Rethinking Randomness presents my thoughts on a puzzle I have been wrestling with for many years. In the early 1970s I developed a mathematical model that could predict the utilization levels, throughput rates and response times of large mainframe computer systems. The central server model, which is described briefly in Section 7.11.2, formed the basis of my PhD dissertation in Applied Mathematics at Harvard. As a theoretician, I was most interested in the challenge of creating realistic yet solvable analytic models and in developing algorithms that made their evaluation computationally feasible (Buzen’s algorithm: Wikipedia).

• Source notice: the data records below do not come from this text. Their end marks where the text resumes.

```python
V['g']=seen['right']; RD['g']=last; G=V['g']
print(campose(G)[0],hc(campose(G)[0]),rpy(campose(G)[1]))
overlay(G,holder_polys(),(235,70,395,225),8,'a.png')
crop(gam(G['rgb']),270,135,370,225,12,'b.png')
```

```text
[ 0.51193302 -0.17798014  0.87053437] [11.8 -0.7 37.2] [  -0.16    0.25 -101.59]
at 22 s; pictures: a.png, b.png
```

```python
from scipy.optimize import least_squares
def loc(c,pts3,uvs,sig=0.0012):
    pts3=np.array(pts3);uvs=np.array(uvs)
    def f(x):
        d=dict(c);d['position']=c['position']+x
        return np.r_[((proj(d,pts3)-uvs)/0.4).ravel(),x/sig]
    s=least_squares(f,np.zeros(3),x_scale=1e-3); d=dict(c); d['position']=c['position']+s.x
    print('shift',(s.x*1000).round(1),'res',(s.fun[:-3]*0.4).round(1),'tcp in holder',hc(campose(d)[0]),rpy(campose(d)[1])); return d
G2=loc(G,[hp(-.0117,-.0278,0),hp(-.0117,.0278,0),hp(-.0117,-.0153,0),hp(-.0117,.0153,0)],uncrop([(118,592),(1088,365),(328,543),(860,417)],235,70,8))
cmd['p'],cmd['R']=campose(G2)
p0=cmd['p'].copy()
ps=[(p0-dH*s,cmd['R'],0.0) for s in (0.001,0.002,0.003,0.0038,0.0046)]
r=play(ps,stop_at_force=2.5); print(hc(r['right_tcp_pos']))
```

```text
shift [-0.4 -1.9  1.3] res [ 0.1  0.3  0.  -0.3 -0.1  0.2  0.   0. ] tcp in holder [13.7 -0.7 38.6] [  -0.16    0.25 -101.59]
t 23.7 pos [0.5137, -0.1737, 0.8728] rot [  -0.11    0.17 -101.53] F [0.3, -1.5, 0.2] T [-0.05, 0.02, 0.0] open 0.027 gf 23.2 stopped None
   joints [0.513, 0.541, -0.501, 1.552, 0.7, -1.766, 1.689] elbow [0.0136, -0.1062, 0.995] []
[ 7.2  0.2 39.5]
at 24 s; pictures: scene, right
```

Being the first of its type, the central server model quickly attracted the attention of practitioners who applied it to questions of importance within their own datacenters. As part of their investigations, these analysts validated their results by comparing predicted values of utilization, throughput and response time with actual measured values. The model proved remarkably accurate in practice.
I was delighted to learn of these successful validations. However, I was also puzzled by the fact that real world computer systems did not appear to satisfy the stringent mathematical assumptions that traditional queuing models require. This piqued my curiosity: why did these models exhibit such an unexpectedly high degree of accuracy? I have spent much of the past four decades investigating this issue and identifying conditions under which probabilistic models do, and do not, work well in practice.

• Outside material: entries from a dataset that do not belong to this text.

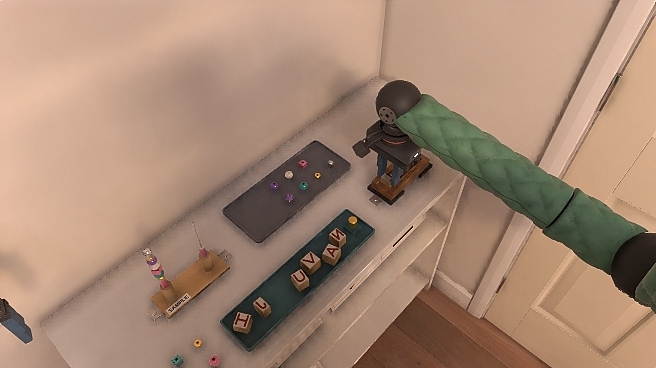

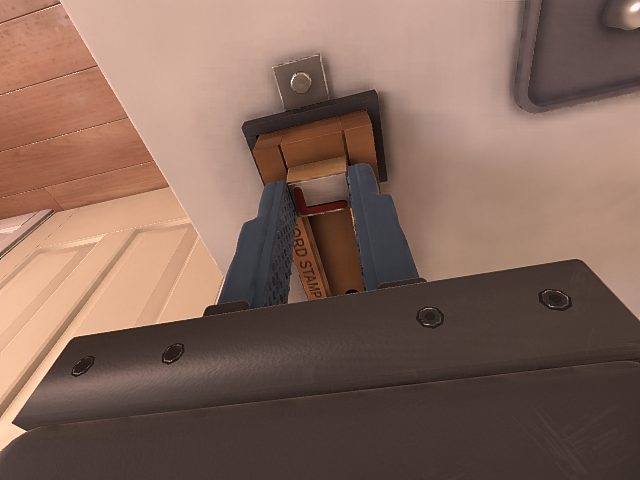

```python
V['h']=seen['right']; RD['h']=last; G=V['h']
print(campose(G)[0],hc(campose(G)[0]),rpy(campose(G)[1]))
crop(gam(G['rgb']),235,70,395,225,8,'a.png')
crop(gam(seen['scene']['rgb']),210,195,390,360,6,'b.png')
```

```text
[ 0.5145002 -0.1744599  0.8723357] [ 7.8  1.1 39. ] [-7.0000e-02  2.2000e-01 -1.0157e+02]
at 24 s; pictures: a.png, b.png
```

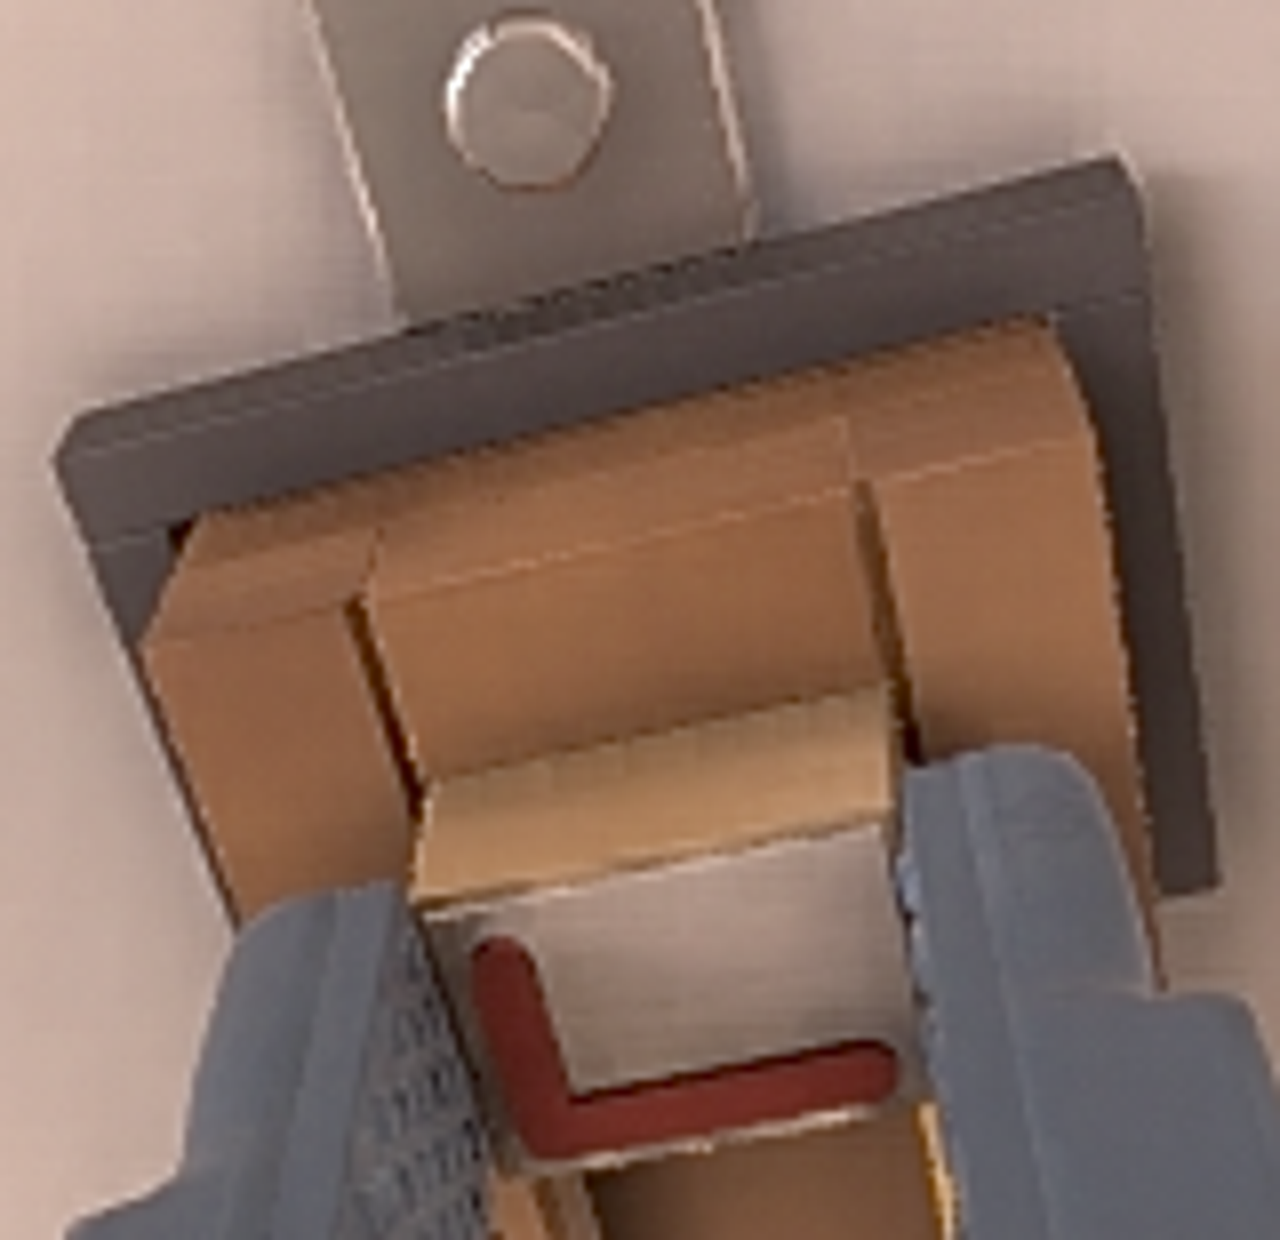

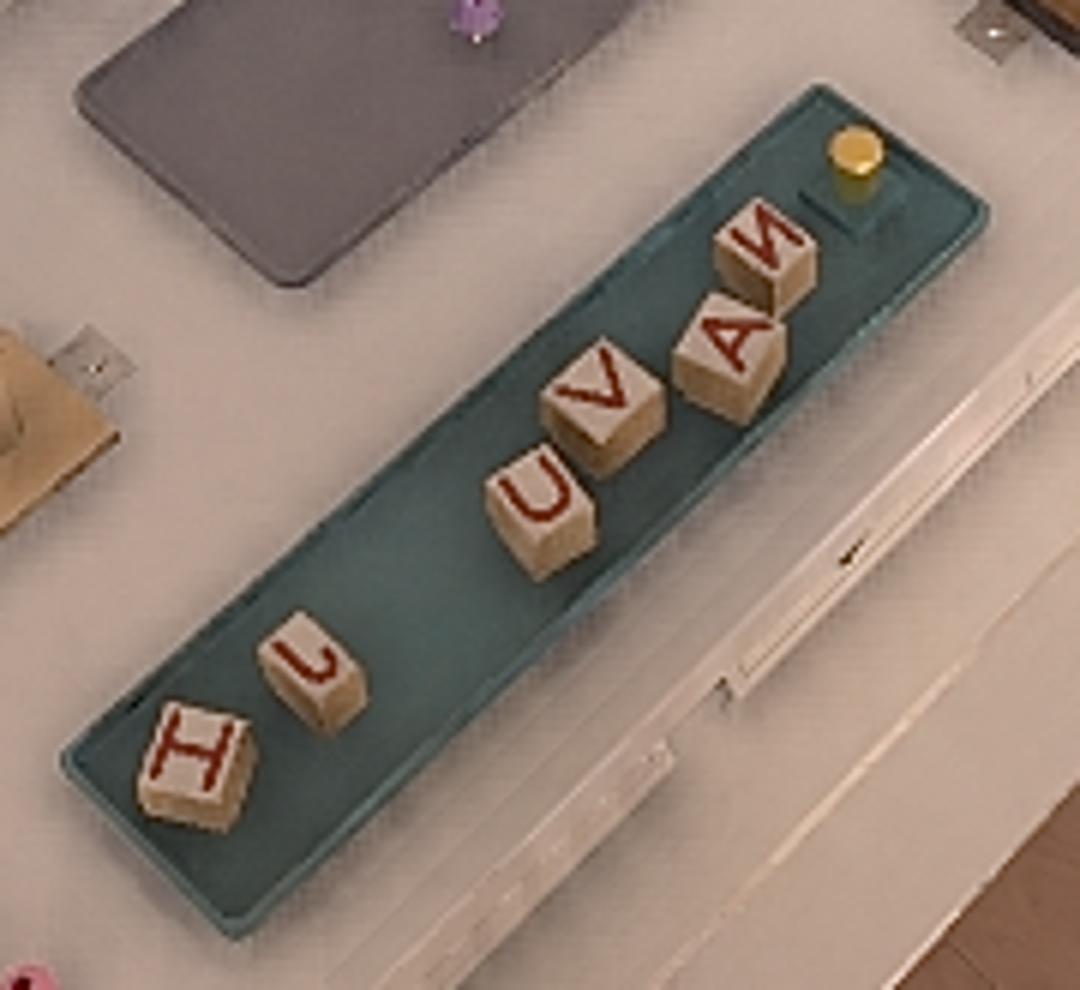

My first paper on this topic, “Fundamental Laws of Computer System Performance,” was published in 1976. It introduced the concept of operational analysis, an approach that mirrors the operational procedures practitioners follow when they apply certain mathematical equations to the analysis of real world systems. This paper received the inaugural “Test of Time” Award from ACM Sigmetrics in 2010, 34 years after its original date of publication.

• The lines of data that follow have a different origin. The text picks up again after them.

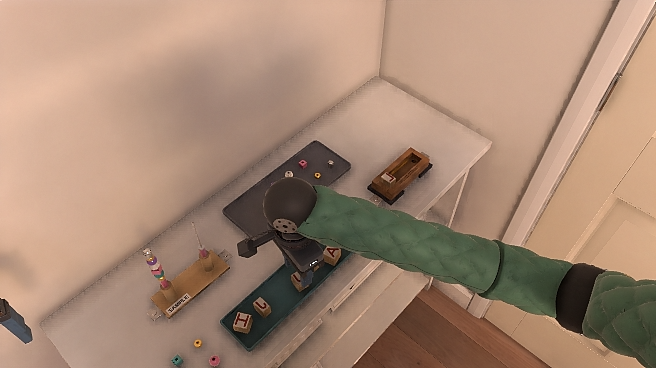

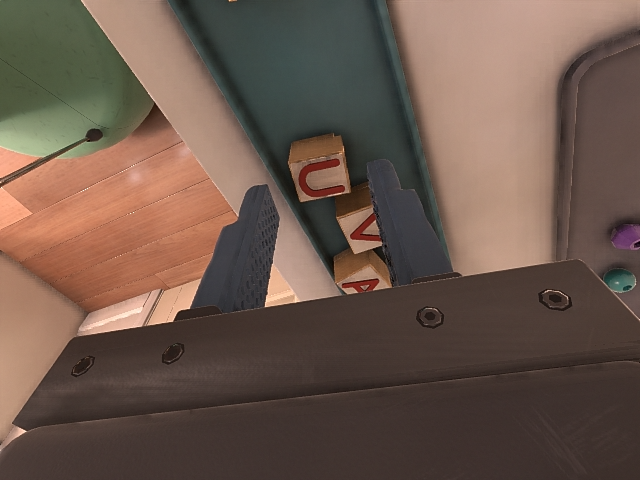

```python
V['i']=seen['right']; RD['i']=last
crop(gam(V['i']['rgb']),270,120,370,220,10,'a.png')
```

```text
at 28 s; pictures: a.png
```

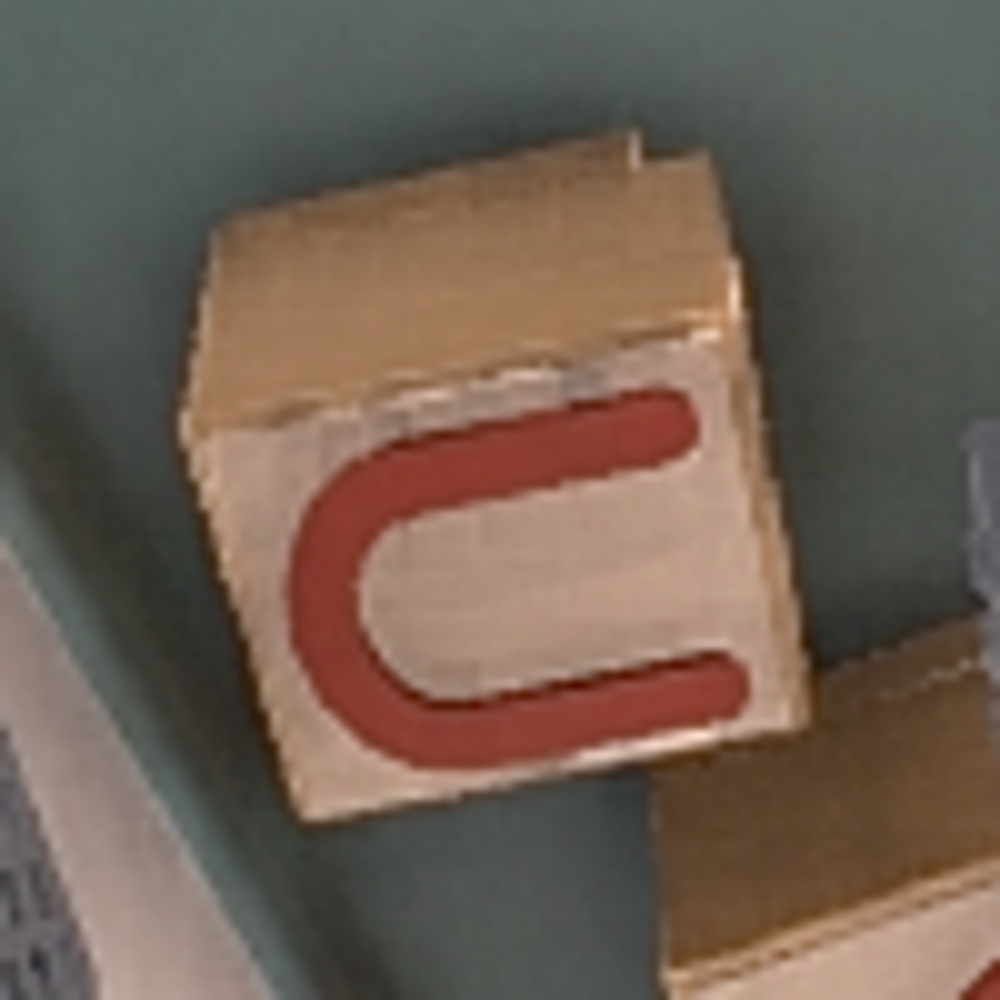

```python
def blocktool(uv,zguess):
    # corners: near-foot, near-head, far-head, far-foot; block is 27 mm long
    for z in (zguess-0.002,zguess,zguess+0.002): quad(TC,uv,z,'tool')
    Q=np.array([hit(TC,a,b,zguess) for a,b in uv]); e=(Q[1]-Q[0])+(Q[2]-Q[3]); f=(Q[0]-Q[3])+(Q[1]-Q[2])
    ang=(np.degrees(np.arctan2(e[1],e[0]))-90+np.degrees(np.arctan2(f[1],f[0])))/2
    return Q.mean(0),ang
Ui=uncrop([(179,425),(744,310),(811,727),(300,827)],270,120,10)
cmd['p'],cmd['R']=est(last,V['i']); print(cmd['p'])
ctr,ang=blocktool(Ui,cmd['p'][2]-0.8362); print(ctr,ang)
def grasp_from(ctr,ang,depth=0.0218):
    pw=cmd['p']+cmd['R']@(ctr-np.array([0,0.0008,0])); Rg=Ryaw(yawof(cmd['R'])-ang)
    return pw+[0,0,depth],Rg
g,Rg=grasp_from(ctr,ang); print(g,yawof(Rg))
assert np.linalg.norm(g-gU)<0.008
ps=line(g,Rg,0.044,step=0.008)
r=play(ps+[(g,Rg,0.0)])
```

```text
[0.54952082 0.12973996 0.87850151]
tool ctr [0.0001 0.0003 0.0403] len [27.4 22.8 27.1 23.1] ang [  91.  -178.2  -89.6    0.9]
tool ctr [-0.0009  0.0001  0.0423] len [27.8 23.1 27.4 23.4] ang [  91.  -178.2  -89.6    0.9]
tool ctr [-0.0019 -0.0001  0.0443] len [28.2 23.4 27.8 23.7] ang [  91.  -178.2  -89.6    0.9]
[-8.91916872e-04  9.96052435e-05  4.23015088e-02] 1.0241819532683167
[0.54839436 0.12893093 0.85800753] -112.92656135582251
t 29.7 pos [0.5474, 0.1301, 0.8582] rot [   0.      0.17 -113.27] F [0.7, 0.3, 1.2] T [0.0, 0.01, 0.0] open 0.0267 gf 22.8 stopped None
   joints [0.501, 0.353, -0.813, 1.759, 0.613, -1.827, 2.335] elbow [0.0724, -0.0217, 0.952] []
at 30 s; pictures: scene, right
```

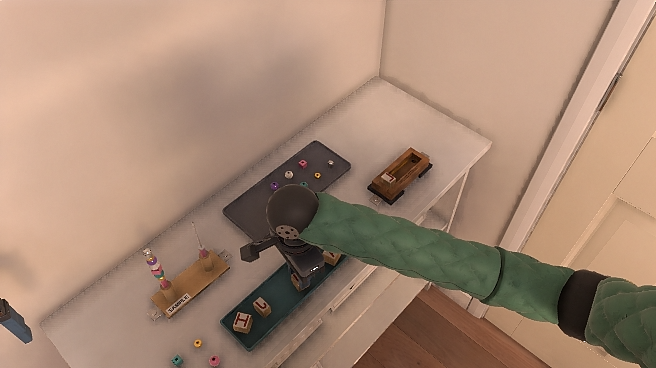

Operational analysis has been integrated into a succession of major texts dealing with the analysis of computer performance (Ferrari, Serazzi and Zeigner 1983), (Lazowska, Zahorjan, Graham and Sevcik 1984), (Jain 1991), (Menascé, Almeida and Dowdy 1994), (Menascé and Almeida 2001), (Gelenbe and Mitrani 2010), (Harchol-Balter 2013), (Denning and Martell 2015). Nevertheless, it remains relatively unknown among engineers, experimental scientists and other practitioners who apply probabilistic models to problems in the physical, social and life sciences. A primary goal of this book is to recast the basic principles of operational analysis in a more general context so that its core ideas become accessible to this wider community.
Rethinking Randomness presents an introduction to observational stochastics, the successor to operational analysis. Observational stochastics extends the mathematical foundation of the original theory in several ways: most importantly, by formalizing the intuitive notion of observing and measuring the behavior of a system as it operates during an interval of time. Students enrolled in courses on probability and stochastic modeling should find observational stochastics particularly helpful in understanding how the material they are studying in class is actually applied in practice. And because all mathematical arguments are self contained and relatively straightforward, technically oriented non-specialists who wish to explore the connection between probability theory and the physical world should find much of the material in this book readily accessible.
I would like to thank my colleague Yaakov Kogan, formerly of Bell Labs and AT&T, for suggestions that have improved the clarity and strengthened the mathematical rigor of this book.